Needing to leave my leave?
By Lisa Henderson-Newlin
I’m currently out on medical leave for... you guessed it... medical issues. Yes, that hangnail finally got to be unbearable and I had to take time off to get it properly treated.
All that office paperwork only exacerbated the pain, which is why my workers’ compensation suit is pending.
While away from the practice of law for a few weeks, I’ve learned some things and come to some realizations. First, co-pays are expensive and my doctors don’t offer a buy one get one free promotion.
Trust me, I asked.
Second, I’ve learned that daytime TV is just as bad as you remembered it. Fortunately, I’ve also discovered The Game Show Network and multiple episodes of “Match Game,” so at least my afternoons are ______ (fill in the blank).
Third, I’ve learned that I miss practicing law. Believe me, no one is more shocked at this revelation than I am. Although being off work for medical treatment isn’t pleasant, I figured being away from my practice for a few weeks would at least be the silver lining. I was wrong.
Being wrong is new territory for me and I’m not sure how to handle it. Please don’t tell my husband.
Don’t get me wrong, I’ve enjoyed time away from the office. However, I’ve had to make adjustments to my life to compensate for what I’m missing by not working.

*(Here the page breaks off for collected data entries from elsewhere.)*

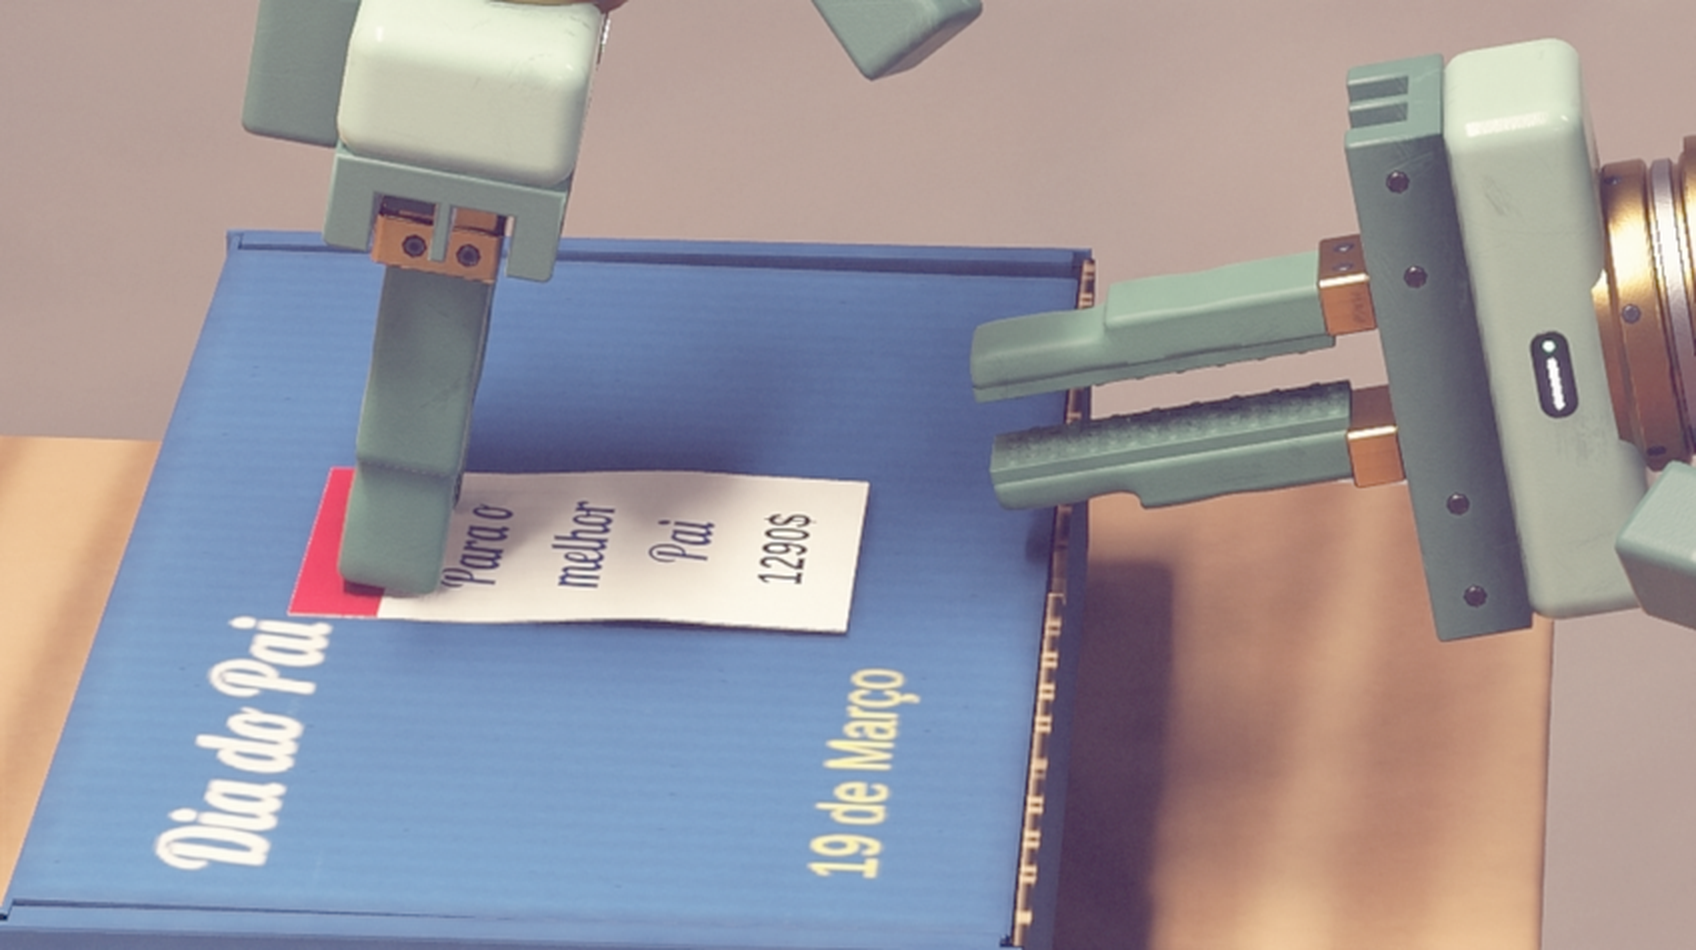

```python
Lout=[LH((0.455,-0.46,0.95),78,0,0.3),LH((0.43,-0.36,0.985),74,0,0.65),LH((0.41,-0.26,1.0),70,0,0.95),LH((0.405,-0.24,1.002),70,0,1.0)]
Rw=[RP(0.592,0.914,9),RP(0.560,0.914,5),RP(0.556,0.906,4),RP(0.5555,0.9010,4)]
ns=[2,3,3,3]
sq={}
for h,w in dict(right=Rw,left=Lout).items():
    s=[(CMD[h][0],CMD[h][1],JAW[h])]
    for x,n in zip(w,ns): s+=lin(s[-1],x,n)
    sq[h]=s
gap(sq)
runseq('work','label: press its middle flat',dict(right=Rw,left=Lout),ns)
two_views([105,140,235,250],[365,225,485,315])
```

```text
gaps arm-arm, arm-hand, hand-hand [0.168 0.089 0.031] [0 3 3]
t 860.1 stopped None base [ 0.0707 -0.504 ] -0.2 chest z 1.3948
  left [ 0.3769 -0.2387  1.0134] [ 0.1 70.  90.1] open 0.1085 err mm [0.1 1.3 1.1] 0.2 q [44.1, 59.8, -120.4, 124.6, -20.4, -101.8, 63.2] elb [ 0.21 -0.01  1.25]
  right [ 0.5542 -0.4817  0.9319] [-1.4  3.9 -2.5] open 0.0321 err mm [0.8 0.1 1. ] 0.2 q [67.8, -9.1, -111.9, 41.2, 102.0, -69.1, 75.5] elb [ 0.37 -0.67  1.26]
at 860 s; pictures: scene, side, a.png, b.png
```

For instance, not having my phone permanently glued to my hand has been nice. However, I’ve found it hard to set my phone down and walk away. We’ve developed a relationship over the years, and she goes with me everywhere; even the ladies room. I couldn’t just dump her because I’m not working at the moment.
So I did the only thing I could do to save our relationship. I downloaded games and am now glued to my phone, only this time it’s because I’m determined get the high score.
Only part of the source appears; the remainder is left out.